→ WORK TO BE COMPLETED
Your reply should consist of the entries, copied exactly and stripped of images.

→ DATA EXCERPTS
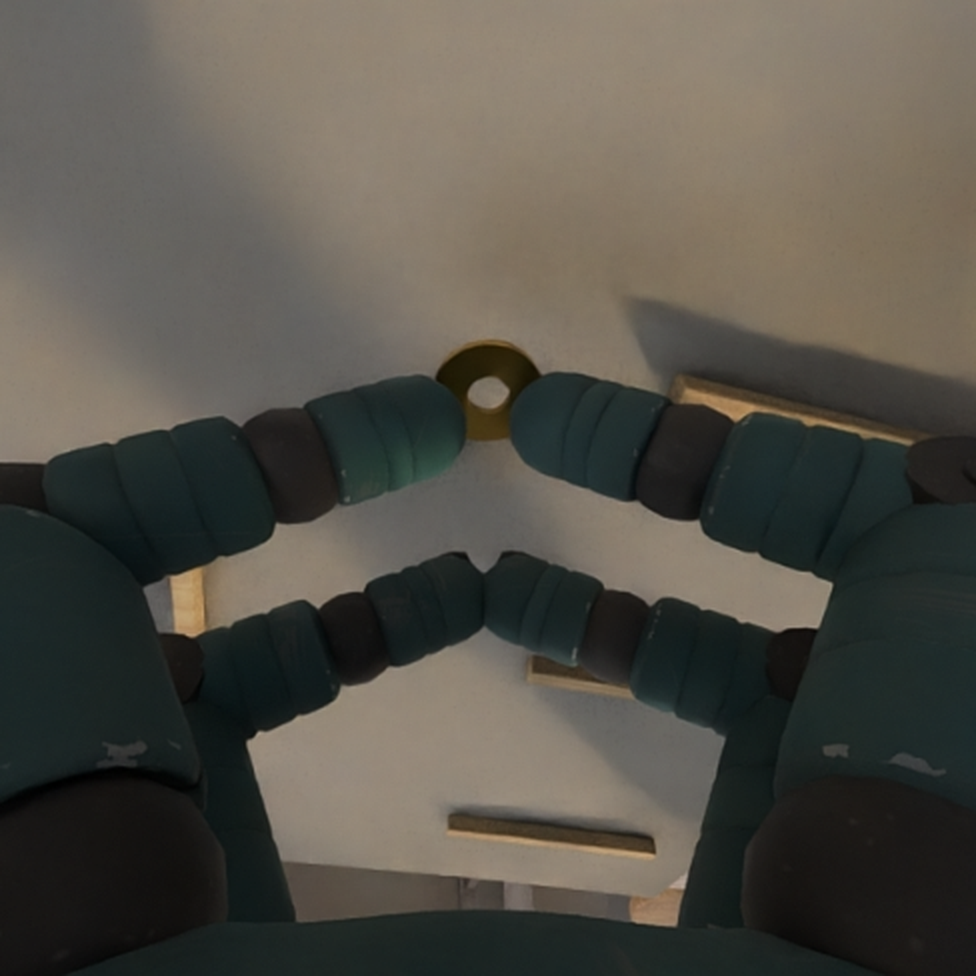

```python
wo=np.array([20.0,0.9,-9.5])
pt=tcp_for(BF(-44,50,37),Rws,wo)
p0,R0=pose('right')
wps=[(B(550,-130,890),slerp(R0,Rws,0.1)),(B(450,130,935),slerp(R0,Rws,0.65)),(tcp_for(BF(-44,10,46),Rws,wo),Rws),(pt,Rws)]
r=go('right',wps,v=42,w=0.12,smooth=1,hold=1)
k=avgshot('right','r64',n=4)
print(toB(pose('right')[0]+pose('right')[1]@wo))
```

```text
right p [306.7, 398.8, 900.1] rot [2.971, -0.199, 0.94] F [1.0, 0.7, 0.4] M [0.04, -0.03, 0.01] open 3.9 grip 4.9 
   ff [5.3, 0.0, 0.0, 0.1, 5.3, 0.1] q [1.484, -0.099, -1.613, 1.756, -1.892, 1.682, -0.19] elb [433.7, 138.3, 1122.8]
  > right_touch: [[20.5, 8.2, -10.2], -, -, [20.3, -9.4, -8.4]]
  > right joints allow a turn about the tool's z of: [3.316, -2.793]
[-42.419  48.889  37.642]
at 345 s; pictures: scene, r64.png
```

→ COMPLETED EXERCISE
```python
wo=np.array([20.0,0.9,-9.5])
pt=tcp_for(BF(-44,50,37),Rws,wo)
p0,R0=pose('right')
wps=[(B(550,-130,890),slerp(R0,Rws,0.1)),(B(450,130,935),slerp(R0,Rws,0.65)),(tcp_for(BF(-44,10,46),Rws,wo),Rws),(pt,Rws)]
r=go('right',wps,v=42,w=0.12,smooth=1,hold=1)
k=avgshot('right','r64',n=4)
print(toB(pose('right')[0]+pose('right')[1]@wo))
```

```text
right p [306.7, 398.8, 900.1] rot [2.971, -0.199, 0.94] F [1.0, 0.7, 0.4] M [0.04, -0.03, 0.01] open 3.9 grip 4.9 
   ff [5.3, 0.0, 0.0, 0.1, 5.3, 0.1] q [1.484, -0.099, -1.613, 1.756, -1.892, 1.682, -0.19] elb [433.7, 138.3, 1122.8]
  > right_touch: [[20.5, 8.2, -10.2], -, -, [20.3, -9.4, -8.4]]
  > right joints allow a turn about the tool's z of: [3.316, -2.793]
[-42.419  48.889  37.642]
at 345 s; pictures: scene, r64.png
```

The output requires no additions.